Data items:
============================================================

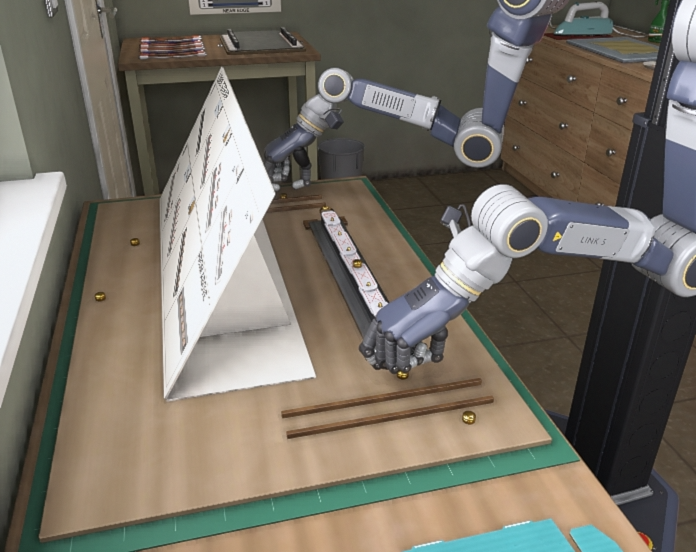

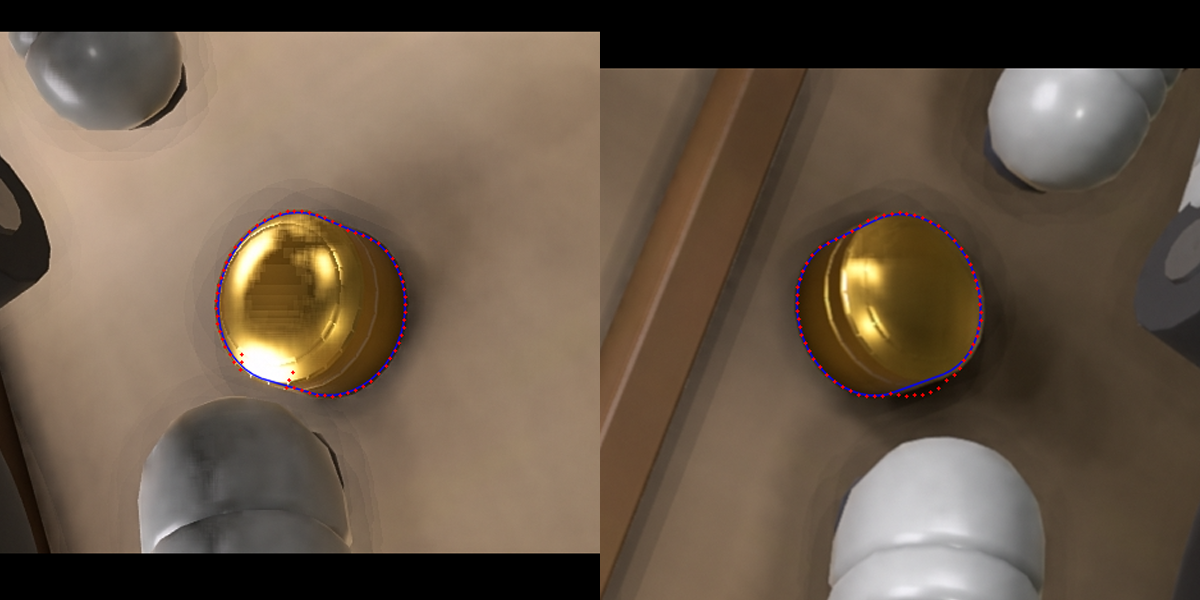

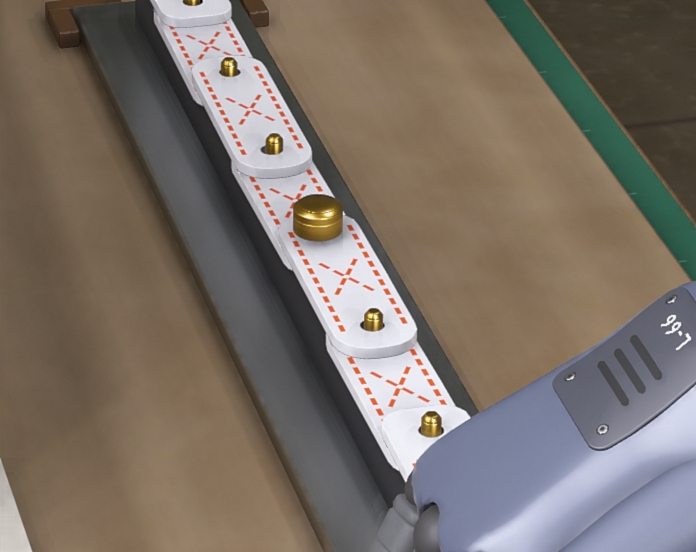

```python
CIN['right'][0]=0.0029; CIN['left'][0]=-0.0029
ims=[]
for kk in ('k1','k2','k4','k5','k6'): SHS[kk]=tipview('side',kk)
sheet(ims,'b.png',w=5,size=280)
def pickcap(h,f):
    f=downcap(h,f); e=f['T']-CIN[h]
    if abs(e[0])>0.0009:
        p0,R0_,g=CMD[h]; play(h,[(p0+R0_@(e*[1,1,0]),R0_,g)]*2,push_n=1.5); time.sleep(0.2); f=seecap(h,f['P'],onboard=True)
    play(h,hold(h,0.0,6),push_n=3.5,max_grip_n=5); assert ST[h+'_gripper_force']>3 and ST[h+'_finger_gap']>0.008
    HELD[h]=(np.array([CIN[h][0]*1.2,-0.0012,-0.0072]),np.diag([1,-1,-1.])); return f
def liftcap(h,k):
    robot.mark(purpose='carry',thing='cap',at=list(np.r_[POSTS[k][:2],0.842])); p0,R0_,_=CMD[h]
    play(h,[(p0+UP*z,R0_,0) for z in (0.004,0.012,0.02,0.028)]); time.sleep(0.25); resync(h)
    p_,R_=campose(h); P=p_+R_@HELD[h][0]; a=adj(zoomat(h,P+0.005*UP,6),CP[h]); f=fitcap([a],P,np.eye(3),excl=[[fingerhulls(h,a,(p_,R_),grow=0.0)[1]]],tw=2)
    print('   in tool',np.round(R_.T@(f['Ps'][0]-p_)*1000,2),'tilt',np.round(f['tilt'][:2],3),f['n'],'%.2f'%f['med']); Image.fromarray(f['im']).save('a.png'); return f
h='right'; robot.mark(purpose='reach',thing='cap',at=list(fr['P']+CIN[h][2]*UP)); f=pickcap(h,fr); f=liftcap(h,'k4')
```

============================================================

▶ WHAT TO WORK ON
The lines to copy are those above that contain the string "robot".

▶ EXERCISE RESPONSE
    robot.mark(purpose='carry',thing='cap',at=list(np.r_[POSTS[k][:2],0.842])); p0,R0_,_=CMD[h]
h='right'; robot.mark(purpose='reach',thing='cap',at=list(fr['P']+CIN[h][2]*UP)); f=pickcap(h,fr); f=liftcap(h,'k4')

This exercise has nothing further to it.